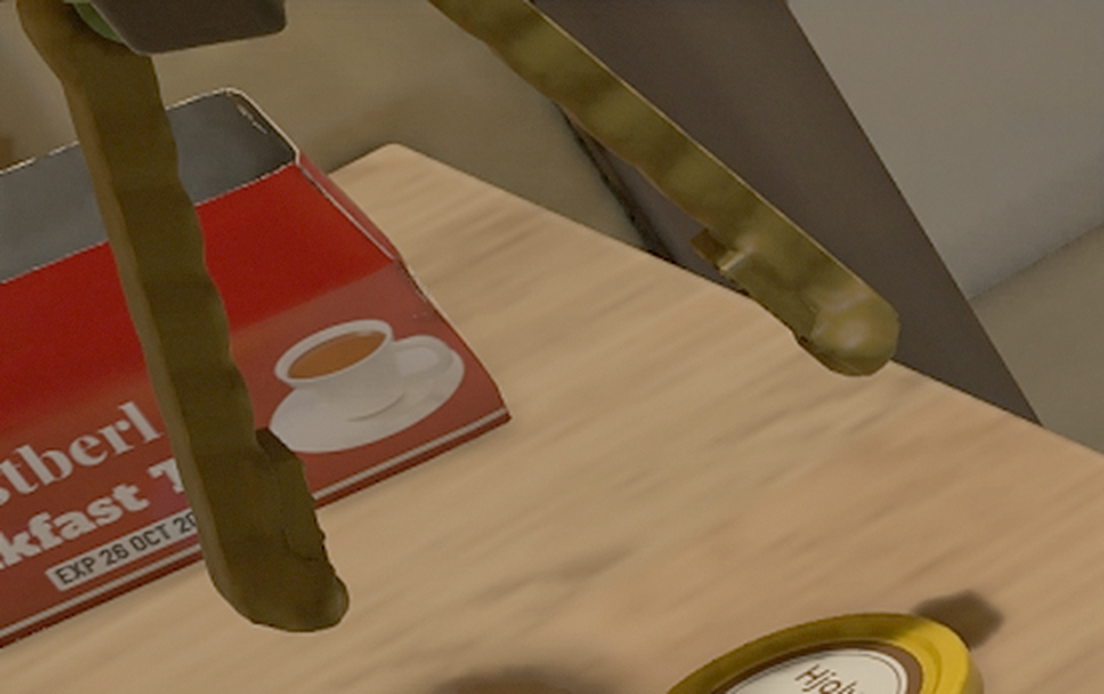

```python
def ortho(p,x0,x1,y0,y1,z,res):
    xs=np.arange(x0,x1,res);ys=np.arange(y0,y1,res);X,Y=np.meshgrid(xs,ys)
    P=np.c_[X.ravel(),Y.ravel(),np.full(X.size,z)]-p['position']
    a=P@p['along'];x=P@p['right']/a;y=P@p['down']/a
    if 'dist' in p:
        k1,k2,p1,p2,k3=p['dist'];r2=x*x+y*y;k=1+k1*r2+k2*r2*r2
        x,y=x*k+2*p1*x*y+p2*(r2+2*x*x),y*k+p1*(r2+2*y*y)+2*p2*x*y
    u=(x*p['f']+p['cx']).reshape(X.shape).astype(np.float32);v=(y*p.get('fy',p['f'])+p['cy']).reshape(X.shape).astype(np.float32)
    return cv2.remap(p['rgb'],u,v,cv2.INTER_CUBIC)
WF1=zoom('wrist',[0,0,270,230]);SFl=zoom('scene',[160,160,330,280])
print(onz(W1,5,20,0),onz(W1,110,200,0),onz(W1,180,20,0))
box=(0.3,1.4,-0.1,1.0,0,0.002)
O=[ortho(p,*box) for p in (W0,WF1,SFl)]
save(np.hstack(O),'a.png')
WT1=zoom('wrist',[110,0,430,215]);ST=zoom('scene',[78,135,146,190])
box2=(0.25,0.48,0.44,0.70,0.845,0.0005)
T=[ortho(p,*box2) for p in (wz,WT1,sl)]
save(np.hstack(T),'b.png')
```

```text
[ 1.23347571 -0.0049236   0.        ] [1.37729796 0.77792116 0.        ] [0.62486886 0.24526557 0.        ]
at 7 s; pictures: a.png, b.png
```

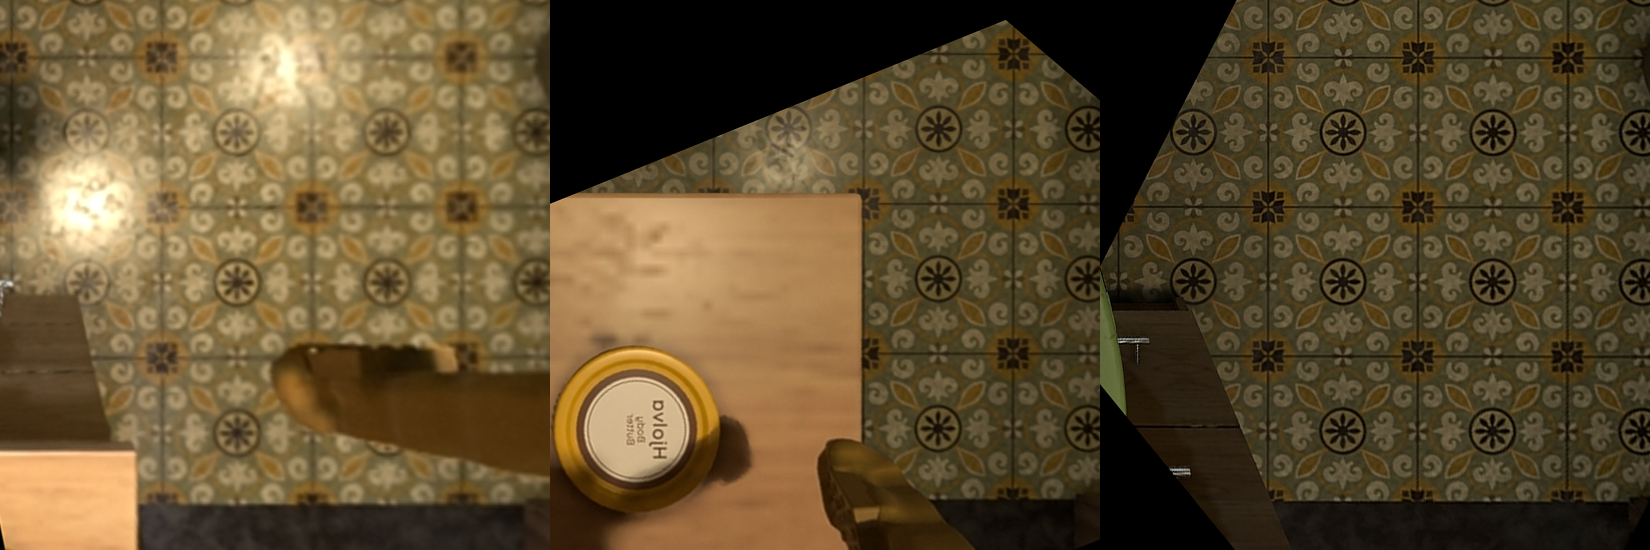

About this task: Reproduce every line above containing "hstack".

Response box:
save(np.hstack(O),'a.png')
save(np.hstack(T),'b.png')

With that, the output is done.